If it doesn't have to be a single worldwide standard, Tesla is already using the best ones out there for the regions I think, and if they do a good job with the 3 launch they'll be dominating the industry in sales as well. Maybe the industry can come to them instead.

In Europe, there is no negative to switching to the CCS socket, since it'll still support Tesla's connector. It can also potentially provide 2x the current carrying capacity (another 350A for a total of 700A) if they parallel the conductors.

For the US, if they use the conductor paralleling idea from Tesla's European connector, SAE CCS gives 80A more current (20% more than currently) for 430A total. Not as big an advantage, but it's still there.

Also, in the long run, it makes sense that everyone uses the same socket as that completely eliminates the need for adapters. Keep in mind an adapter is currently needed not only for CCS, but also for regular J1772 AC.

Access control to superchargers can be done in software and the difference in protocol (as it currently is done in Europe). Yes, you would still have some clueless people that try to charge anyways, but from what I can tell, it is extremely rare.

In the short term, an adapter may make more sense, but in the long run adopting a common standard makes more sense.

 

[Saghost]

With the current technology of li-ion batteries, there is an upper limit to how fast you can charge them, even with aggressive cooling. And adding some kind of cooling system to superchargers would significantly increase the cost. Probably 3X per stall over the current design.

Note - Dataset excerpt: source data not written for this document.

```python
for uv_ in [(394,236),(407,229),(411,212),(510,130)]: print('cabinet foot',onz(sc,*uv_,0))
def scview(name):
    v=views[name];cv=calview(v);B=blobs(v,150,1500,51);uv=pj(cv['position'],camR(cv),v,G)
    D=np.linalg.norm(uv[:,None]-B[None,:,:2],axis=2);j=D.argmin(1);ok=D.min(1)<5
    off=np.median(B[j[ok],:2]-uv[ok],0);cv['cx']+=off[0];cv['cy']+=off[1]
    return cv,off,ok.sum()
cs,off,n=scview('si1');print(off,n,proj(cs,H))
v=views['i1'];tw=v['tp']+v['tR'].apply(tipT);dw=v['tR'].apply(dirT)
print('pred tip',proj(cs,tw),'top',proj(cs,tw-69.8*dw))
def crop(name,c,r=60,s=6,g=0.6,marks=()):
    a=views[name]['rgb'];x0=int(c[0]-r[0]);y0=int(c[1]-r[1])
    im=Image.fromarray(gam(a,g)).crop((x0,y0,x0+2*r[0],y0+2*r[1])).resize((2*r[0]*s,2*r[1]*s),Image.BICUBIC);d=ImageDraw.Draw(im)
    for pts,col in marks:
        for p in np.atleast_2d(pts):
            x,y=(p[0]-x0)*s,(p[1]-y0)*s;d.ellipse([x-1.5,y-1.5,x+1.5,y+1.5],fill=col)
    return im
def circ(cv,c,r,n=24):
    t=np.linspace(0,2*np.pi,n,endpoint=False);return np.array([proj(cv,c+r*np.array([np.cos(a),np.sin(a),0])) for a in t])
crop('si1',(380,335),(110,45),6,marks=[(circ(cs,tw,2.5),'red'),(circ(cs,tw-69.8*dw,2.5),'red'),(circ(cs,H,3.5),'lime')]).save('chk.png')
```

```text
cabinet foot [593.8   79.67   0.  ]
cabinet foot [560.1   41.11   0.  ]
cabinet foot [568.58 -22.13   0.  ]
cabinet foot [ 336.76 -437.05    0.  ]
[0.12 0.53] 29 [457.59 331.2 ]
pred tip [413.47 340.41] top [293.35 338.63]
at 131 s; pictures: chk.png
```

It is possible to make charging a little faster than it is now, but don't expect 5-10 minute charge times for some time. It just won't be possible until li-ion is replaced with something else.
Solid state rechargeable lithium batteries will have higher energy density and look like they might charge quicker. There are several different labs all working on the same technology and it looks promising, so that may be the tech of the future, but we probably won't be seeing it in cars until 2025 or later. It's going to take a lot of work to get that tech out of the lab and into large scale production. The turn time for battery tech from lab to production is about 10 years, sometimes longer.

I'm not a battery expert, so naturally I have lots of brilliant ideas for how it can be done faster.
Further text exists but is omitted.